Paparan polusi udara dalam jangka panjang juga dapat memengaruhi sistem kekebalan tubuh. Akibatnya, sistem imun yang seharusnya melindungi tubuh justru dapat menyerang jaringan sehat. Beberapa penelitian menunjukkan adanya kaitan antara paparan polusi udara dengan meningkatnya risiko penyakit autoimun, seperti sklerosis multipel dan artritis reumatoid.

4. Penyakit Paru Obstruktif Kronik (PPOK)

Penelitian yang dikutip AloDokter menunjukkan bahwa masyarakat yang tinggal di wilayah dengan tingkat polusi udara tinggi memiliki risiko lebih besar mengalami Penyakit Paru Obstruktif Kronik (PPOK).

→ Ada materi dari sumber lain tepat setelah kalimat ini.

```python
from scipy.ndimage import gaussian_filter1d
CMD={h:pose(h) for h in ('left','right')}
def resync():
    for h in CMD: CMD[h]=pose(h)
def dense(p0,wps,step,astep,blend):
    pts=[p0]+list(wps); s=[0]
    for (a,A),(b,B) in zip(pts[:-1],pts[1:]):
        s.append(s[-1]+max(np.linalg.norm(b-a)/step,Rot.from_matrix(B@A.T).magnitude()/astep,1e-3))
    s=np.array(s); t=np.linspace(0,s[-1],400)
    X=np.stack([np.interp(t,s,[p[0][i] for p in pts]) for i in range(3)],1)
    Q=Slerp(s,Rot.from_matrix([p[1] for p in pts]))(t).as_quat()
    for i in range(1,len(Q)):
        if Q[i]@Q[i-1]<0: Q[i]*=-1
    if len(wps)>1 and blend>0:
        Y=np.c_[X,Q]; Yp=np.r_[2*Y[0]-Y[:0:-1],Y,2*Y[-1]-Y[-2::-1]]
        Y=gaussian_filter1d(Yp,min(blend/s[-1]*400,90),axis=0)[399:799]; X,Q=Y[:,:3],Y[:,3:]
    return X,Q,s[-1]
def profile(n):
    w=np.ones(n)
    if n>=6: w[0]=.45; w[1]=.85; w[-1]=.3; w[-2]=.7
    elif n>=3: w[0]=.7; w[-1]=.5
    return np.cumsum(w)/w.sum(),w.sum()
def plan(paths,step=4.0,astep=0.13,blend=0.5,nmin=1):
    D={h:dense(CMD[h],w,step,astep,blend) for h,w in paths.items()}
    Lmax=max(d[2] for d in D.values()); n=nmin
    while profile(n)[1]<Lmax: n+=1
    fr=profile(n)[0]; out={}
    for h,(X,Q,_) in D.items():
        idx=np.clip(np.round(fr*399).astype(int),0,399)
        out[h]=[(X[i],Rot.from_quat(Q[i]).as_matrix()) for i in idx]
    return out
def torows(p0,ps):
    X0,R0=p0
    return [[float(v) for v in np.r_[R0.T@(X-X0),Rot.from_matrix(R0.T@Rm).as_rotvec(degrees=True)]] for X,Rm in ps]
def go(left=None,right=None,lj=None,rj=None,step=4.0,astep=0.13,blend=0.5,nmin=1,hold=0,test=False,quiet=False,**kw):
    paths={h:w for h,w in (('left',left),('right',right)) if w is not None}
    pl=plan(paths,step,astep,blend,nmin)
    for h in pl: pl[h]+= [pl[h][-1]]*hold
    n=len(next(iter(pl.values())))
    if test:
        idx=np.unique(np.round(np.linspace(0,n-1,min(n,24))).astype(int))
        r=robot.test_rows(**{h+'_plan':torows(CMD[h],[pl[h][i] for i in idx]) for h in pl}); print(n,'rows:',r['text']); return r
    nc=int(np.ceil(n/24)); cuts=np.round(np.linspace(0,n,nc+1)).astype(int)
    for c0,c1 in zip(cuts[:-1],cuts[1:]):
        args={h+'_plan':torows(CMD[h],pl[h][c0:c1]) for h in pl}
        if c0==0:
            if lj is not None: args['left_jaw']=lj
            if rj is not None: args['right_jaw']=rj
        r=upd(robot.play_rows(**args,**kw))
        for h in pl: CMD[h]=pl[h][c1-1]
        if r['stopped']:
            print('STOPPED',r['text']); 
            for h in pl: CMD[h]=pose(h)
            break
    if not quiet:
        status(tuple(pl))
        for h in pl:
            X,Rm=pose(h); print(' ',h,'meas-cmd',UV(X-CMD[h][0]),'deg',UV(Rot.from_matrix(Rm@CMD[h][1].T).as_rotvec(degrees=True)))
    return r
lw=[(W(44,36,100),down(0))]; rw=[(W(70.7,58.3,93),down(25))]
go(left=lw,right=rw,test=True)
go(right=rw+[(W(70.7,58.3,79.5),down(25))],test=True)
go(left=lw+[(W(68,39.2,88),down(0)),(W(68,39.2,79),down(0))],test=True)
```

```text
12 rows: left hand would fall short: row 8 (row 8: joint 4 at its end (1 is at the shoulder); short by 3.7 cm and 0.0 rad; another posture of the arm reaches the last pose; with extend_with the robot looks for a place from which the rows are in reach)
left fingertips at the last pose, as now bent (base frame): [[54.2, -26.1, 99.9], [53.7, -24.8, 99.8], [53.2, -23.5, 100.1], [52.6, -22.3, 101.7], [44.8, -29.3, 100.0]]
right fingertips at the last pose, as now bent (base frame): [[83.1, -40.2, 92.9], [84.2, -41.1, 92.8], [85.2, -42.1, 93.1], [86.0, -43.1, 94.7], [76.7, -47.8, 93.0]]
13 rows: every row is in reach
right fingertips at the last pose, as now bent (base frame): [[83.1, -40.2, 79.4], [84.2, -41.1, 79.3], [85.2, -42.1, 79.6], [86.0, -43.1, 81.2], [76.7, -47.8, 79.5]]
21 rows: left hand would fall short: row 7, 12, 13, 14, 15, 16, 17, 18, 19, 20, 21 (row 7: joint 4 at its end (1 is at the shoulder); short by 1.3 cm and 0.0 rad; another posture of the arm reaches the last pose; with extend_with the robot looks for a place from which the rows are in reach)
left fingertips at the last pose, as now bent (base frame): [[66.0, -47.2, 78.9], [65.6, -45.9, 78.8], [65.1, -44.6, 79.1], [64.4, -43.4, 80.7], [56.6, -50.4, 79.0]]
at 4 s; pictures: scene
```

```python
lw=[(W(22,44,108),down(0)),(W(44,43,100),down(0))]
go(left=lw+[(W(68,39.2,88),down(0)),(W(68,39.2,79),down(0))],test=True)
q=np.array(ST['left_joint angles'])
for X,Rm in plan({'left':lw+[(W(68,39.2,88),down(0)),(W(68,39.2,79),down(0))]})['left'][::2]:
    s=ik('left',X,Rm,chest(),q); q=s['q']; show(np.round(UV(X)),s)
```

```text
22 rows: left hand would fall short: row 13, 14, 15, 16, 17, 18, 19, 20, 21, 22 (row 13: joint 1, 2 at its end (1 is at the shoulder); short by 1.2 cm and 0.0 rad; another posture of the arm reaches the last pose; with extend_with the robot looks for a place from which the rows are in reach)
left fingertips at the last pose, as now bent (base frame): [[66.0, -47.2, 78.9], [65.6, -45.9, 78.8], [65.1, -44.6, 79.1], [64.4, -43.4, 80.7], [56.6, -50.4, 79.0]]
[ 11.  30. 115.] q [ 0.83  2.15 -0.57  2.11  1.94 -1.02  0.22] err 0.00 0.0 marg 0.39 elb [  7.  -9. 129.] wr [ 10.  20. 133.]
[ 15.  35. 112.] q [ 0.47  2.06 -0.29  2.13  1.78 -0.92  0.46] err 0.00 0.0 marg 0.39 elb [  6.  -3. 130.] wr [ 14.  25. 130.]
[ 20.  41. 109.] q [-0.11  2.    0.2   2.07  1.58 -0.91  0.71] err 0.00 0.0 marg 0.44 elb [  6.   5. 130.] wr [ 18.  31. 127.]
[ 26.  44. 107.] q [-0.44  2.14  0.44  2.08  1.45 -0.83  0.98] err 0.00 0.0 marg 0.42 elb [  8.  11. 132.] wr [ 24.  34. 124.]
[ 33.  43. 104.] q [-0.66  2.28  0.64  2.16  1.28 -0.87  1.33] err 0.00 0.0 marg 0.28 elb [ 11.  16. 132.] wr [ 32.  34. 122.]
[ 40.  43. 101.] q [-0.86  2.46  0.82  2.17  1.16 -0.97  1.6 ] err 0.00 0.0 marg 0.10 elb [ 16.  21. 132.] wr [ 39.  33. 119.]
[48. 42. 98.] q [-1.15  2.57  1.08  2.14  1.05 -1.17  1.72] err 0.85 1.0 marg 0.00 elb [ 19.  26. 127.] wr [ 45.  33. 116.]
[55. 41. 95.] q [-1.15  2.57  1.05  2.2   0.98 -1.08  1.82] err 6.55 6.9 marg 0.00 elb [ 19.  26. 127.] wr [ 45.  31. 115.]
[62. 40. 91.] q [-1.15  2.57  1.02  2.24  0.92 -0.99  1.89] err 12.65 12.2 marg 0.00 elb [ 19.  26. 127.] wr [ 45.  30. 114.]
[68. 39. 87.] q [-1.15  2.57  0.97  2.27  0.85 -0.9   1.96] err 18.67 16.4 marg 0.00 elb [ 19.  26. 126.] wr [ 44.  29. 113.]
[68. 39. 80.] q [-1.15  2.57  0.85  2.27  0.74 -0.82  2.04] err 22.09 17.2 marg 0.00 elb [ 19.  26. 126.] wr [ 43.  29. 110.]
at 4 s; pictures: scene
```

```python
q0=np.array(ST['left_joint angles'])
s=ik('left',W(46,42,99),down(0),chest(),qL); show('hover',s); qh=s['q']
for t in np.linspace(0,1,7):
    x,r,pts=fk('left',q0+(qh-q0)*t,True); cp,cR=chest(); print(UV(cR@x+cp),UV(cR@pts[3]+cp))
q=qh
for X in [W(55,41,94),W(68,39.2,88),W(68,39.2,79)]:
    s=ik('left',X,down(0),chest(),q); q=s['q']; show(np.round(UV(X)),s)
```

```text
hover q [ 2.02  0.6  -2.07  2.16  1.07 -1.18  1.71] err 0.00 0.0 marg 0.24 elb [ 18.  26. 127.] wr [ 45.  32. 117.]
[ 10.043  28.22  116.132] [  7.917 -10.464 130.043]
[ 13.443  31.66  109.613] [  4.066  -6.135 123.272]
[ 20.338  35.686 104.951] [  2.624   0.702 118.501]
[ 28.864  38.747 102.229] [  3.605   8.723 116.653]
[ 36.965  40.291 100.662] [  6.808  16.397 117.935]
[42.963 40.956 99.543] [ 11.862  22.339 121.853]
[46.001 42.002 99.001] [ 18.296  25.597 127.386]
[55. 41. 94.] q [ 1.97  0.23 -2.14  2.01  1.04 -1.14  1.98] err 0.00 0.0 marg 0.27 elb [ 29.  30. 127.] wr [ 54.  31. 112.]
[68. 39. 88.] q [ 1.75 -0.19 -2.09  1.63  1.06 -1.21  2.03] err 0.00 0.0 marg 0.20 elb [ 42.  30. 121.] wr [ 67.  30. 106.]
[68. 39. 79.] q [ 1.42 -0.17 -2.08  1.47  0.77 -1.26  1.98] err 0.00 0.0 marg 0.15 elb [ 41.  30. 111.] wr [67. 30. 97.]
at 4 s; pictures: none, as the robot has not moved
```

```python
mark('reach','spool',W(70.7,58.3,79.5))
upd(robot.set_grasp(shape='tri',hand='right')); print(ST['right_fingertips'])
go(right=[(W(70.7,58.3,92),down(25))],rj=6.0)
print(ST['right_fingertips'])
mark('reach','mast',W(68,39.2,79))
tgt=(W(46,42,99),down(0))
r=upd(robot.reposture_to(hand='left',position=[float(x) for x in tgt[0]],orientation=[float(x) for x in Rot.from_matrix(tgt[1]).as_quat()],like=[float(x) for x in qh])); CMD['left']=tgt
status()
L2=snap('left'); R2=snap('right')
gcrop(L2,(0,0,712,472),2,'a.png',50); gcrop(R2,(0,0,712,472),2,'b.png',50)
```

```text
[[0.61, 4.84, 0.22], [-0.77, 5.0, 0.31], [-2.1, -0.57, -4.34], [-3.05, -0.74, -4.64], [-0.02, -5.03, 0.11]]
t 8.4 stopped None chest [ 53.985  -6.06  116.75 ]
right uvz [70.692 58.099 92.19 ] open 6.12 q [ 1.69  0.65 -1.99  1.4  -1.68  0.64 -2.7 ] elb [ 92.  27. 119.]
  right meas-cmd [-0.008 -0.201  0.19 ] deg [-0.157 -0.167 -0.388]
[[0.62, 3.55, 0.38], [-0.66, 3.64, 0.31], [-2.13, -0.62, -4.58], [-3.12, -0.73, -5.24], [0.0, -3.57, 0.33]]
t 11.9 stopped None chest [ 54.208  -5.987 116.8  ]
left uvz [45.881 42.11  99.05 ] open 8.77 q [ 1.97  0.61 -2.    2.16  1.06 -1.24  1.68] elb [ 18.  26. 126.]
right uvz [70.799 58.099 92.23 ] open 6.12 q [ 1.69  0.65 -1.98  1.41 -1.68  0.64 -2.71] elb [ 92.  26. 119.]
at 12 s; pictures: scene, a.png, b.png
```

PPOK merupakan kondisi peradangan kronis pada paru-paru dan saluran pernapasan yang menyebabkan aliran udara menjadi terhambat. Akibatnya, penderita sering mengalami sesak napas dan kesulitan bernapas. Dalam beberapa kasus, kondisi ini juga dapat meningkatkan risiko kanker paru-paru.

5. Kematian Dini

Dampak paling serius dari polusi udara adalah meningkatnya risiko kematian dini. Data WHO pada 2019 menunjukkan bahwa lebih dari 4 juta kematian dini di dunia berkaitan dengan paparan polusi udara. Kondisi ini terjadi karena polusi dapat memicu berbagai penyakit kronis, mulai dari gangguan pernapasan, penyakit jantung dan pembuluh darah, hingga kanker.
 

Nah, berbagai dampak tersebut menunjukkan bahwa polusi udara bukan sekadar masalah lingkungan, tetapi juga ancaman serius bagi kesehatan masyarakat. Karena itu, upaya mengurangi paparan polusi, menjaga kualitas udara, serta menerapkan gaya hidup sehat menjadi langkah penting untuk melindungi tubuh dari risiko penyakit akibat udara tercemar.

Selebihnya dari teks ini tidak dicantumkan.